Abolition of Intellect - Thoughts on The Abolotion of Man by C.S. Lewis


“The operation of [modern scholarship] and its kind is to produce what may be called Men without Chests. It is an outrage that they should be commonly spoken of as Intellectuals. This gives them the chance to say that he who attacks them attacks Intelligence. It is not so. They are not distinguished from other men by any unusual skill in finding truth nor any virginal ardor to pursue her…It is not excess of thought but defect of fertile and generous emotion that marks them out. Their heads are no bigger than the ordinary: it is the atrophy of the chest beneath that makes them seem so.”

C.S. Lewis makes clear in The Abolition of Man that the abolition of man is the abolition of the heart–an abandonment for how humans connect with one another for a sole focus on the so-called “intellect.” However, true intellectuals seek what is true; they seek to make the world better through their scholarly pursuits and bring her closer to that truth. The goal is to make the human experience and the human condition more fruitful and prosperous. One’s metrics for that fruitfulness and prosperity may differ, but it appears from both philosophy and biology that fostering the soul through human connection and a seeking of a deeper purpose is essential.

In her study on the effects of human connection, Dr. Emma Seppala of the Stanford Center for Compassion and Altruism Research found that “social connectedness generates a positive feedback loop of social, emotional, and physical well-being.” Seppala also found that people who feel more connected show lower levels of anxious and depressive feelings, greater empathy for others, and also tend to be more cooperative and trusting.

Similarly, a lack of social connection can have detrimental effects. In a study of over 7,000 men and women in California, Dr.

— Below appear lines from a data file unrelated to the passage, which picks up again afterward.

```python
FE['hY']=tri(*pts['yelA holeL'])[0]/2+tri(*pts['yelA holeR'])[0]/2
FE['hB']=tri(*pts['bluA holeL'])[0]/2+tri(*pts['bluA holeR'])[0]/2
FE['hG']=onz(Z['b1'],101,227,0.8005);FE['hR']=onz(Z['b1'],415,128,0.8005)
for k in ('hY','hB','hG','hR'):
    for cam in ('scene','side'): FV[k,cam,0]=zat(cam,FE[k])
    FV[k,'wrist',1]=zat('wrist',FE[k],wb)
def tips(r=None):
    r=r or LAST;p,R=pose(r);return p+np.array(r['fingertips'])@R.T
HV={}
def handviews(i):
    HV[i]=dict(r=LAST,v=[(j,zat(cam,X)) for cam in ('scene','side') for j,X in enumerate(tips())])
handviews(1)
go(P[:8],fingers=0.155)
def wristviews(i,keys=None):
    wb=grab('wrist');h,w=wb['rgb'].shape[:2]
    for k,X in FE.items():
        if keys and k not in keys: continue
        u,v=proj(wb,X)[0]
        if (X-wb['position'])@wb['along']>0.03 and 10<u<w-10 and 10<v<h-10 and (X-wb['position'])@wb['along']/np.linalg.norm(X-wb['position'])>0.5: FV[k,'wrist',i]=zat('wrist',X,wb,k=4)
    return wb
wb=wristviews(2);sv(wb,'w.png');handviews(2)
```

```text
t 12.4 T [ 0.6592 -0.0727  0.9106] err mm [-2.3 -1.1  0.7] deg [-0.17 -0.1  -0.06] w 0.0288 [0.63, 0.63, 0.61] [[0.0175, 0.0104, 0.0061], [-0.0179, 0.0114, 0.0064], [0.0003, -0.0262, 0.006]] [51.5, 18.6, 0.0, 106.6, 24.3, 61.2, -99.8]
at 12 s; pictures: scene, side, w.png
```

Lisa Berkman found that “people who were disconnected from others were roughly three times more likely to die during the nine-year study than people with strong social ties.” These studies show the importance of human connection beyond the intellect; it is the “chest” that allows us to ascend from instinctive or animalistic ways of pure survival to a fuller human experience with one another.

We live and die by our connection to others. To declare this soul-building as unnecessary or unmeasurable is insufficient and remiss. Humanity must focus on building products, organizations, and experiences that foster greater human connection among each other; without this, we are sure to witness the abolition of true intellect and the abolition of man.